【丹枫】墨尔本的风(随笔)
快三月了,秋天来临,风大。经常呜呜呜刮一夜。
每天睡觉睡到自然醒,就听到一片鸟叫,昨天晚上继续起大风,不晓得搧掉了多少花。仔细听听,风声有点吓人。就是国内“数九寒天北风刮”的那种动静。同时能听到,四处风铃玎珰响。睁开睡眼,不用看外面,就晓得是艳阳天。虽然是秋天,气温等于夏季,夏风呼啸,老常态!想起俗话:堪培拉冷,悉尼热,墨尔本太随意,一天有四季。
有时候,某个小范围里,洒满垃圾。澳洲人不会这样——路人打烂玻璃杯了,一定会清扫干净才离开。就是正在发疯的酒鬼打烂了酒瓶,也会停下来,收拾完后,再继续发疯——新移民会,但也不至于这般猖狂。看一看,附近一定睡着一个,被风推到的垃圾桶。有路人捡拾垃圾,扶起垃圾桶。有时桶满了,就拿着,直到远处下一个桶。大路边,能捡到高档帽子呢。也能看见威猛的老外,风驰电掣,勇追帽子;追到手,就死死捏着,不戴了。
风儿不认人,也来为我摘帽。帽子随风,很不老实,落地就滚。不像车轮滚滚,而是,凹凹里兜满风,翻着跟斗滚。滚河里,滚海里,滚马路中间,就糟糕。怕吃亏,只好对帽子下手——拴根棉线,另一头连着衣裳扣眼。看你跑!每天出门,都这样。
很少看见穿裙子的。
今天在后院发现,昨天被风推到墙上贴紧的那张报纸,还在。且不管,看它究竟能贴几天。
去购物。超市排队,与前面正在结账的那个人,要保持一小段距离。他们非常介意无谓肢体接触,而中国人几乎根本不懂“安全距离”。没有黄线。一老外接近我,提醒我,帽子后头有根线。我听不懂。收银员是华人,做了翻译。听我解释完,都笑了一场。老外的笑声奔放些,有滚雷感;收银员的笑声含蓄些,有流水感。
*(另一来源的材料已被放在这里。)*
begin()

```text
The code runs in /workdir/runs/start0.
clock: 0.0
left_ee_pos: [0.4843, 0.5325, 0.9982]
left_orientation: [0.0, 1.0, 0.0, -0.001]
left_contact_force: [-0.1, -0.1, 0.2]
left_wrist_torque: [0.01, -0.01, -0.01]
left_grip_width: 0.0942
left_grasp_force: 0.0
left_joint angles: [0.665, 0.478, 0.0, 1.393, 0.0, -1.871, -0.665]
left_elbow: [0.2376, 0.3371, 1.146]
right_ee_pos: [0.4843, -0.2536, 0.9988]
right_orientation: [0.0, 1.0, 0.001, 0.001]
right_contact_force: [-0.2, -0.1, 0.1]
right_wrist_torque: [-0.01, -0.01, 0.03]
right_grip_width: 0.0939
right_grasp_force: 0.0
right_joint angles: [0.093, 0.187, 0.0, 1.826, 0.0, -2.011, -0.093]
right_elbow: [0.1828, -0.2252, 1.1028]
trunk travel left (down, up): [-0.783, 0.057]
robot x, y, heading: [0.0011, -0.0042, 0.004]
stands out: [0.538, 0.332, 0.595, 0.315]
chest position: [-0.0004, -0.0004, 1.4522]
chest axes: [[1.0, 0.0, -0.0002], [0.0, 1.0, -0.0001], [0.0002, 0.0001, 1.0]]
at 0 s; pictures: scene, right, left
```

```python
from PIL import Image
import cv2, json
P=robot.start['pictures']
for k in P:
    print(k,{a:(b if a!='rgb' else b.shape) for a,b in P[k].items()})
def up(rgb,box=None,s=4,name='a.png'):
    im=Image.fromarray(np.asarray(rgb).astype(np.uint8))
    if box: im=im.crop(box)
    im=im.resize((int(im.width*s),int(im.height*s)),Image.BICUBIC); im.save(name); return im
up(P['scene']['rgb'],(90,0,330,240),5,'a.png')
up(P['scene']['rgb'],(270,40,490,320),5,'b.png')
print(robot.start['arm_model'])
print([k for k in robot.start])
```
走出超市,想起一副对联:这风,真猛,刮丢了,咋整?活该,倒霉,太瘦了,赖谁!横批:胖点真好。对联后还有提示:今天风大,是胖子的天下。体重不过百的谨慎出行!尤其是美女,刮别人家去咋办?!没媳妇的都把门窗打开啊!有趣。应该是大陆移民原创的。
突然,帽子又飞了。但大可放心,连着扣眼的那根线,是产自负责任大国的,负责任的棉线呢,不要看它细!“顺藤摸瓜”,棉线到了手里,帽子还在远端飞旋呢。扯线,“钓”帽子。只用一只手是戴不到头上去的。不是脑壳水肿了,太大,是风太大。